Como técnica de separación, GPC tiene muchas ventajas. En primer lugar, tiene un tiempo de separación bien definido debido a que existe un volumen de elución final para todos los analitos no retenidos. Además, GPC puede proporcionar bandas estrechas, aunque este aspecto de GPC es más difícil para las muestras de polímeros que tienen presentes amplios rangos de pesos moleculares. Finalmente, dado que los analitos no interactúan química o físicamente con la columna, existe una probabilidad menor de que se produzca una pérdida de analitos. Para investigar las propiedades de las muestras de polímeros en particular, GPC puede ser muy ventajoso. GPC proporciona un método más conveniente para determinar los pesos moleculares de los polímeros. De hecho, la mayoría de las muestras se pueden analizar a fondo en una hora o menos. Otros métodos utilizados en el pasado fueron la extracción fraccionada y la precipitación fraccionada. Como estos procesos requerían mucha mano de obra, los pesos moleculares y las distribuciones de masa normalmente no se analizaban.
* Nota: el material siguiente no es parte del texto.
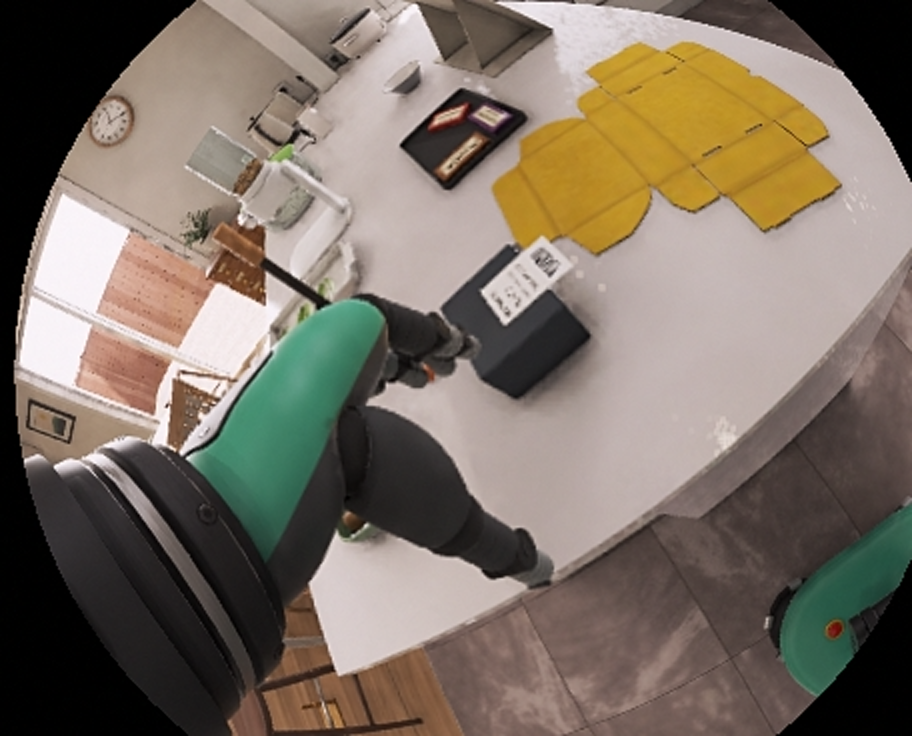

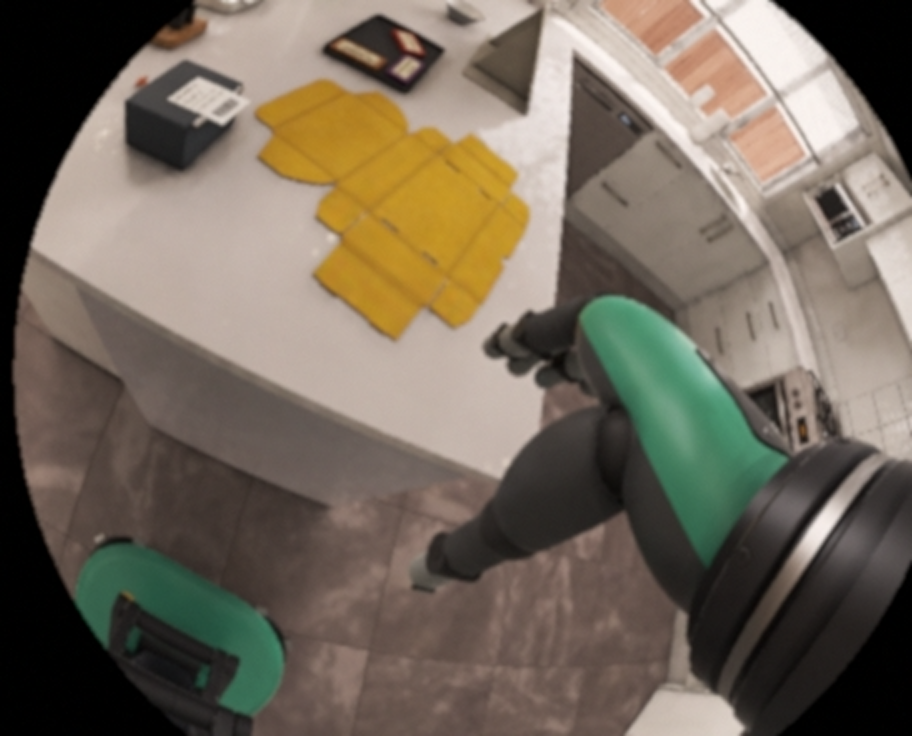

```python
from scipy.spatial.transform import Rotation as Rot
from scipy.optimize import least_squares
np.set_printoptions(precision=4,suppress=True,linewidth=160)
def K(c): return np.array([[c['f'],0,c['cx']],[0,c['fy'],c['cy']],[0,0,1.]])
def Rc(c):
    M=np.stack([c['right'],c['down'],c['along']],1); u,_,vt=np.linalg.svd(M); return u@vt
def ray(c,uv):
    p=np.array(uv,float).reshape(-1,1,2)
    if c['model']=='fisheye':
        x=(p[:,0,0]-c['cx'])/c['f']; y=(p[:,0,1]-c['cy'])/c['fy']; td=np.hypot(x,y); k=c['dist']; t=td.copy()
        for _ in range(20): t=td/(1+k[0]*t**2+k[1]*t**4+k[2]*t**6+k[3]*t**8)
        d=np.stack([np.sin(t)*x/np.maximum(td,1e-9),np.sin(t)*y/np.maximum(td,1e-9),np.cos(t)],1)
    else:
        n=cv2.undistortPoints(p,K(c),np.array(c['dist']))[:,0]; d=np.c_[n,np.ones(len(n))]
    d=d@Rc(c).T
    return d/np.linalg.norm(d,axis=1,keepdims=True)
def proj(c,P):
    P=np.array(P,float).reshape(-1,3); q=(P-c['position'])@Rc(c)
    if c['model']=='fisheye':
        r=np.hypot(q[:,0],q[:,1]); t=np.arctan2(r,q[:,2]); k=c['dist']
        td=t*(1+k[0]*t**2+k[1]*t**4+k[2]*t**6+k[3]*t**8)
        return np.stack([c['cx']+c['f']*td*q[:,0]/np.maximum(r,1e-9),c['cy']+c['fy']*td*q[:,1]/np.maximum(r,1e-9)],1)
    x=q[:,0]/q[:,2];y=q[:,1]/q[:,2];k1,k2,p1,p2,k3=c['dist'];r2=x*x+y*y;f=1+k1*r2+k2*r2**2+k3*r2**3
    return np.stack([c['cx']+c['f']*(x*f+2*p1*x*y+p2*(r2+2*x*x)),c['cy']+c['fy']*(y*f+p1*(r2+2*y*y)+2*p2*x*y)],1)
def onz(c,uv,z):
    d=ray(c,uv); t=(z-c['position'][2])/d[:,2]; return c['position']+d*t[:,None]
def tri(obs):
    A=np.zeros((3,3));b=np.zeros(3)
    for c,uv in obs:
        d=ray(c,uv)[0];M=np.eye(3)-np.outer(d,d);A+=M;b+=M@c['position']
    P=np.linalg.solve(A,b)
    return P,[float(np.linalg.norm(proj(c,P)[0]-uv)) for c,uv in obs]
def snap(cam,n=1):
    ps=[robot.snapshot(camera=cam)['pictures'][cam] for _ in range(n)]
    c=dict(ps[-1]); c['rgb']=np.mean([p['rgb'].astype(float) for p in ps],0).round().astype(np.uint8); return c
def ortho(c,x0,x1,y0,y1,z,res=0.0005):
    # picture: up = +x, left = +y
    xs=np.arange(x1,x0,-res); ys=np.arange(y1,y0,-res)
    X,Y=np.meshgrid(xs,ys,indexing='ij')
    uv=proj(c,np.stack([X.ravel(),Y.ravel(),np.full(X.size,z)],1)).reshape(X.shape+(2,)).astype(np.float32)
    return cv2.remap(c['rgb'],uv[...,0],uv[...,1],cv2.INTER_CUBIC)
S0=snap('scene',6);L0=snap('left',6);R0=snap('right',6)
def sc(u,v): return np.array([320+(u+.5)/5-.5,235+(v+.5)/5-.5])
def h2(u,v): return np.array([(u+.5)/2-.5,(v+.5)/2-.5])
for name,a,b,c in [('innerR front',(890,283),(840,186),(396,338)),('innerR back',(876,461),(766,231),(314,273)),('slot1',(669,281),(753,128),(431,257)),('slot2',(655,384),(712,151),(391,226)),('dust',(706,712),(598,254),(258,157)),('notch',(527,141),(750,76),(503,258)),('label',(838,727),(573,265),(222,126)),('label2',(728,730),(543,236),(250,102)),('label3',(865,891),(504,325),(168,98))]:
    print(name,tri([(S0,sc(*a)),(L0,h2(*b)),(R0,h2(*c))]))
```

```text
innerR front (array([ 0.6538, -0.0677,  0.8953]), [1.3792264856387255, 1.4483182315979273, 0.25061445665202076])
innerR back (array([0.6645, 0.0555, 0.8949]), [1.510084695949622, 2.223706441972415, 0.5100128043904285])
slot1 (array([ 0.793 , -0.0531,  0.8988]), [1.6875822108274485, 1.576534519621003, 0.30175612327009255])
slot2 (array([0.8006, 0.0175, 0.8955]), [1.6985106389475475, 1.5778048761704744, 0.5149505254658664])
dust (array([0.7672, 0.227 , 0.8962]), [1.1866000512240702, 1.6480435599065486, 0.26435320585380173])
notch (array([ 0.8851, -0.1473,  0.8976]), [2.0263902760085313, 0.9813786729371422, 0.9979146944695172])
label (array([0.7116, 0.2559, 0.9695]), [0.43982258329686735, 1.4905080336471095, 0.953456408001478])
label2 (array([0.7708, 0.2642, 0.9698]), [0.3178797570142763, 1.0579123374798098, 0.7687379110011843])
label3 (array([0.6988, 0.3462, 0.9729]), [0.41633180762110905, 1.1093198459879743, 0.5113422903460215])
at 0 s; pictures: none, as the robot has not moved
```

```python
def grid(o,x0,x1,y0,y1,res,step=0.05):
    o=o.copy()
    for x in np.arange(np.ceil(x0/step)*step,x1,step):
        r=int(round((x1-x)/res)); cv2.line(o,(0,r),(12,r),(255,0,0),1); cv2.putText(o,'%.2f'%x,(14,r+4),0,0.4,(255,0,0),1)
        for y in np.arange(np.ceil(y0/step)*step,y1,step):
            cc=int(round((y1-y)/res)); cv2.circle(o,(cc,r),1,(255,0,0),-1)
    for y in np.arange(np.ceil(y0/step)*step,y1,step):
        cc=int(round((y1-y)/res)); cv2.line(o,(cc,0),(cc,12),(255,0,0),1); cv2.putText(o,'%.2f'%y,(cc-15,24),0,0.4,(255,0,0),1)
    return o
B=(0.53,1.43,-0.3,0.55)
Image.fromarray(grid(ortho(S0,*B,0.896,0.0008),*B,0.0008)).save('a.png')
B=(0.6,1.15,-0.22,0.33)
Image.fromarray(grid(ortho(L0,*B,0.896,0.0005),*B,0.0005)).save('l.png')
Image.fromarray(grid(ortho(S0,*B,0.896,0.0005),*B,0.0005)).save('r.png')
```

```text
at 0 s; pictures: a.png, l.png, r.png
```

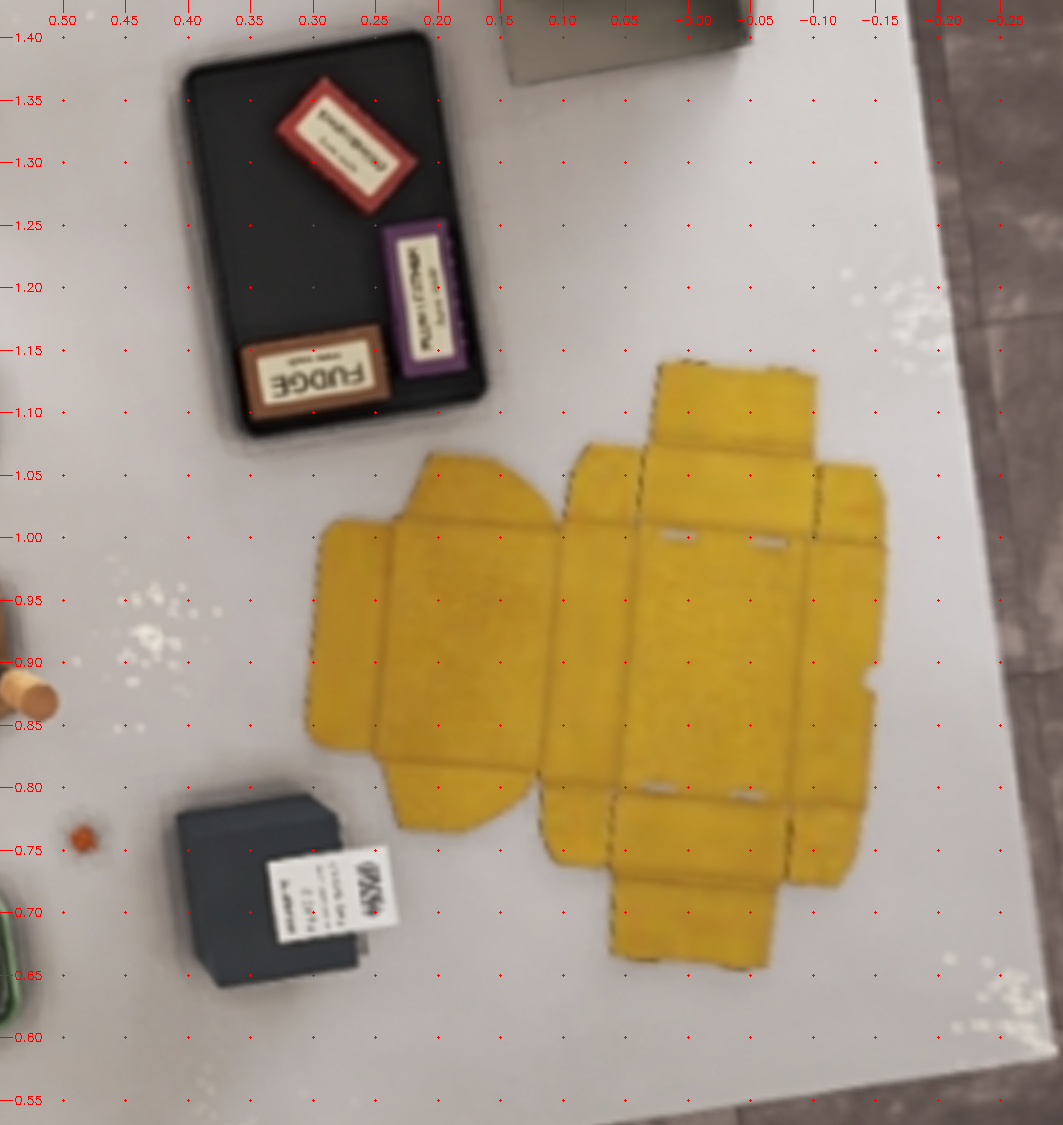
Por lo tanto, GPC ha permitido la estimación rápida y relativamente fácil de los pesos moleculares y la distribución de muestras de polímeros.

Desventajas

Sin embargo, GPC tiene desventajas. En primer lugar, hay un número limitado de picos que se pueden resolver dentro de la breve escala de tiempo de la ejecución de GPC. Además, como técnica, la GPC requiere alrededor de al menos un 10 % de diferencia en el peso molecular para que se produzca una resolución razonable de los picos. Con respecto a los polímeros, las masas moleculares de la mayoría de las cadenas serán demasiado cercanas para que la separación por GPC muestre algo más que picos amplios. Otra desventaja de GPC para polímeros es que las filtraciones deben realizarse antes de usar el instrumento para evitar que el polvo y otras partículas arruinen las columnas e interfieran con los detectores. Aunque es útil para proteger el instrumento, existe la posibilidad de que la filtración previa de la muestra elimine la muestra de mayor peso molecular antes de que pueda cargarse en la columna. Otra posibilidad para superar estos problemas es la separación por fraccionamiento de flujo de campo (FFF).

Métodos ortogonales

El fraccionamiento de flujo de campo (FFF) se puede considerar como una alternativa a la GPC, especialmente cuando las partículas o los polímeros de masa molar alta obstruyen la columna, la degradación por cizallamiento es un problema o se produce aglomeración pero no se puede hacer visible. FFF es la separación en un canal de flujo abierto sin que haya una fase estática involucrada, por lo que no se producen interacciones. Con una versión de fraccionamiento de flujo de campo, el fraccionamiento de flujo de campo térmico, es posible la separación de polímeros que tienen el mismo tamaño pero diferentes composiciones químicas.